OK… So I heard some people discussing this problem awhile ago, and I wrote a note about it because I thought it would be a kind of fun blog post. Here goes…

So you have a deck of cards and you shuffle them so that they are completely random. Then you turn them face up one at a time until the first ace appears. Which is more likely, that the next card be the ace of spades or the 2 of clubs?

It helps to think about this problem in terms of the cards in a row. So, if you had all of the cards lined up in a particular order so that the ace of spades follows the first ace, then there are 51other cards to arrange and there are 51! ways to arrange them. Since there are 52! ways to arrange all of the cards in the deck, the total probability is

51! = 1

52! 52

Now, we could use the same logic to arrange the cards with the first ace before the 2 of clubs, which would give us the same probability.

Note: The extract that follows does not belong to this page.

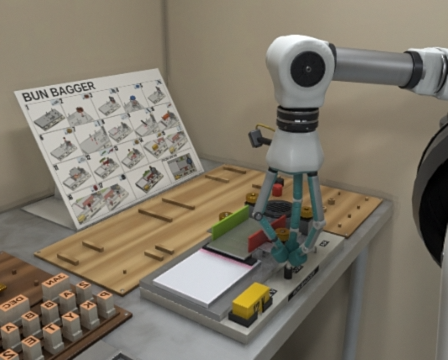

This means there an equal chance of either of these two cards appearing after the first ace. It seems intuitive once you realize that there is an equal chance of ANY card appearing after the first ace.

I know this problem may seem a little simple or silly, but it really surprised me how much these people were struggling with it. They kept claiming that the ace of spades had to have a less likely probability, because the first ace could be the ace of spades. However, then someone said, what if the 2 of clubs appears before the ace of spades?

I guess it just depends on how the problem is phrased more often than you would think. I can’t tell you how many times I’ve felt totally confused by a Math 152 problem, and then realized that it was the phrasing of the problem that had tripped me up.

That’s about it from this end.

Sorry, no witty jokes… just go down a few postings for those.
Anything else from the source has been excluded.